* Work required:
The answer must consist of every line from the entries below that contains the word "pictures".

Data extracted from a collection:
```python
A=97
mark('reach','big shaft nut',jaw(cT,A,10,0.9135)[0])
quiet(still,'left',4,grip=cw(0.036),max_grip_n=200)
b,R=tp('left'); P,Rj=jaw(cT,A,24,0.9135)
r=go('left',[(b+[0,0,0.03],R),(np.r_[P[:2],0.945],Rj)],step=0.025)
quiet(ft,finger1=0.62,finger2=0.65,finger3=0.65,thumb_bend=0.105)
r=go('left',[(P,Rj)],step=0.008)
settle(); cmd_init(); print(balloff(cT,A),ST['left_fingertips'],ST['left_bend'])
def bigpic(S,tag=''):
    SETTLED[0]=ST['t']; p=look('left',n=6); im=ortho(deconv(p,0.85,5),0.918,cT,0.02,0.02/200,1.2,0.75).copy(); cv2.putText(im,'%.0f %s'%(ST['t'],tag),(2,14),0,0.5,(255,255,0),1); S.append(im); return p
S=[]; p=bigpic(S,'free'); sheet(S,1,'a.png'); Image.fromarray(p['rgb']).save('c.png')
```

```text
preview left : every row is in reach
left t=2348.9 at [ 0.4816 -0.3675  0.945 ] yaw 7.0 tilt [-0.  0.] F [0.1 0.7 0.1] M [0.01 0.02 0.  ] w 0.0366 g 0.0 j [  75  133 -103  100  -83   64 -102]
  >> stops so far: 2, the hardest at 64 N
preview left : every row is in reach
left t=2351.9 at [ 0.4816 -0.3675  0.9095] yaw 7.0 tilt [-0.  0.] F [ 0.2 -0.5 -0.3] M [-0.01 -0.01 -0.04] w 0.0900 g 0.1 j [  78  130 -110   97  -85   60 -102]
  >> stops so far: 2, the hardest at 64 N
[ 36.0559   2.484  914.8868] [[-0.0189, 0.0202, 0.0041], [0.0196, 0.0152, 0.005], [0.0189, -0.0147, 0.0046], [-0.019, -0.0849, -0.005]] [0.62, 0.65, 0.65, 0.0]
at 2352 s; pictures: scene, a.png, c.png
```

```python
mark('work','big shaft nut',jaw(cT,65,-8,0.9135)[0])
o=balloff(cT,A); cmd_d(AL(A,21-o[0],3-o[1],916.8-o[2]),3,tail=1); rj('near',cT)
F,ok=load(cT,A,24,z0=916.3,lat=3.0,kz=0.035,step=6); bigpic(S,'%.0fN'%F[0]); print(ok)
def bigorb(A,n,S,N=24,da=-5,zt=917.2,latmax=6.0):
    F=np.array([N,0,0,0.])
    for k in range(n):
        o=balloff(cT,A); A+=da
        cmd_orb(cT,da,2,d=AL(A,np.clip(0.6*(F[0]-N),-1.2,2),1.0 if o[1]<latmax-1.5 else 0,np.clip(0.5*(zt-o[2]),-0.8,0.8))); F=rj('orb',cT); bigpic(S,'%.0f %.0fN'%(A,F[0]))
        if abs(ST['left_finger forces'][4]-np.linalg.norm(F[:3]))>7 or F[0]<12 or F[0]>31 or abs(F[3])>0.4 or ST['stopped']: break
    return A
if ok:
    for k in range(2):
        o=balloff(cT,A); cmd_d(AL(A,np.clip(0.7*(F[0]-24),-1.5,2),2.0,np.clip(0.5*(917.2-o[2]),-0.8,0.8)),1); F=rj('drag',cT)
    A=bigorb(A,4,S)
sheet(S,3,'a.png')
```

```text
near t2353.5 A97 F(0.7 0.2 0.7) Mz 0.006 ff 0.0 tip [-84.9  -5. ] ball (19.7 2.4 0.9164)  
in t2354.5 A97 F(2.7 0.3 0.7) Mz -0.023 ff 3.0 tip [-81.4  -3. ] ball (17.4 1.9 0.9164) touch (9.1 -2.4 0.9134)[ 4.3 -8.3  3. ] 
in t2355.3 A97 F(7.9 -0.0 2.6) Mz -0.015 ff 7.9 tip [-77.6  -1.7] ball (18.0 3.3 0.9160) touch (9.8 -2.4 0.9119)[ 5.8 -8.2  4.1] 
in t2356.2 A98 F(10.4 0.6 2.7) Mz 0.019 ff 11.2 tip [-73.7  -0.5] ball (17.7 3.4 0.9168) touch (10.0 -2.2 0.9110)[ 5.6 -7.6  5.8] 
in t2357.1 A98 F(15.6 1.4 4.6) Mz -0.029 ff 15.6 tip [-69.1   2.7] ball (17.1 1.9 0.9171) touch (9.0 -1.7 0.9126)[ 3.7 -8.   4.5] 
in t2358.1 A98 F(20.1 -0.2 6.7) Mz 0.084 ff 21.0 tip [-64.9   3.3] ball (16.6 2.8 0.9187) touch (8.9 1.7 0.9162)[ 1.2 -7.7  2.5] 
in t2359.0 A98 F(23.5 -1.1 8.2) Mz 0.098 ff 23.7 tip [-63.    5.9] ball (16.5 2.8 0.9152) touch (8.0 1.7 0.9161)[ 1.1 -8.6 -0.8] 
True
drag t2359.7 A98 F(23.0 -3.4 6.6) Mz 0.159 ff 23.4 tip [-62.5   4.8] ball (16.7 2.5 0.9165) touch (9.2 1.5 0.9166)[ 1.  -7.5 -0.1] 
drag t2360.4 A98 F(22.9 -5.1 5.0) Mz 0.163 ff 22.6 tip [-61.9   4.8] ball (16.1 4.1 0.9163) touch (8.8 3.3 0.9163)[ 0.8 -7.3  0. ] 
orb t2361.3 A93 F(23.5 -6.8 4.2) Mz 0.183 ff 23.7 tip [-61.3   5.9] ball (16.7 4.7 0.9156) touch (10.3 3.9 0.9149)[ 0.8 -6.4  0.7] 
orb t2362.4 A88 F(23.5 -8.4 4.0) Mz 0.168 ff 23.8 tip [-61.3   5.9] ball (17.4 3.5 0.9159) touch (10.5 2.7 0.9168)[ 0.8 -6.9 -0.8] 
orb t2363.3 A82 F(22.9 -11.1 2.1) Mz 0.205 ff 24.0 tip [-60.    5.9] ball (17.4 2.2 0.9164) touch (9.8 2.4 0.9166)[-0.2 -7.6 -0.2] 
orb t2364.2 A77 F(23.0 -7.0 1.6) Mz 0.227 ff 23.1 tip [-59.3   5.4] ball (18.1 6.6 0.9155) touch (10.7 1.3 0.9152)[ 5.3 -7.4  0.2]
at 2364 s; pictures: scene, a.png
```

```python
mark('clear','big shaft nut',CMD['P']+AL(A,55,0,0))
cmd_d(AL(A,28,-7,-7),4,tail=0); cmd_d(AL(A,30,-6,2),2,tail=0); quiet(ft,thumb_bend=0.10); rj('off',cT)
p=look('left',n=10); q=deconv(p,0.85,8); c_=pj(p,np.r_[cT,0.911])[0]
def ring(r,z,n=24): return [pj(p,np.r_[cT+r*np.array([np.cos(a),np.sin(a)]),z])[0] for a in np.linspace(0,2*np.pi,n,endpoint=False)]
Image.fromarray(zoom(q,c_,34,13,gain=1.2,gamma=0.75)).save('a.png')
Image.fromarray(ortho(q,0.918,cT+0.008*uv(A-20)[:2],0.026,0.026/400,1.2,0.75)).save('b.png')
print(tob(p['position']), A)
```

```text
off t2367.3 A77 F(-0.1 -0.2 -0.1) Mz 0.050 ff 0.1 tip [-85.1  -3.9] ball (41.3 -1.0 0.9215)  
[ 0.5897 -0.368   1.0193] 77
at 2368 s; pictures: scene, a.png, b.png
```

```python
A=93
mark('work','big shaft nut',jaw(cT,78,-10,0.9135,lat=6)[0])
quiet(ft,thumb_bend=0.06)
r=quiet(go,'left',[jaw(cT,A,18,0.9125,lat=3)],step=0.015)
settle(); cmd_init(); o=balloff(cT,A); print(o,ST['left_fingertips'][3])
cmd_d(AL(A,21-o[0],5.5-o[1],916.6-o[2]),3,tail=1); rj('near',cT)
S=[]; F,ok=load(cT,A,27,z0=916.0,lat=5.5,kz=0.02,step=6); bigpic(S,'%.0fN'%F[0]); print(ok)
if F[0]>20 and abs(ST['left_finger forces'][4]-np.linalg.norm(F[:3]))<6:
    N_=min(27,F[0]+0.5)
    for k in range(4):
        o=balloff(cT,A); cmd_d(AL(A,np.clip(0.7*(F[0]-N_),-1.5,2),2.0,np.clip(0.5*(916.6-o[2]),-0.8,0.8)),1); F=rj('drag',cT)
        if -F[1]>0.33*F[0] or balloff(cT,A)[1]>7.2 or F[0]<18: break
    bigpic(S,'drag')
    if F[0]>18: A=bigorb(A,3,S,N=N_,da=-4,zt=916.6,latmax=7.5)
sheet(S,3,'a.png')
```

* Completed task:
at 2352 s; pictures: scene, a.png, c.png
at 2364 s; pictures: scene, a.png
at 2368 s; pictures: scene, a.png, b.png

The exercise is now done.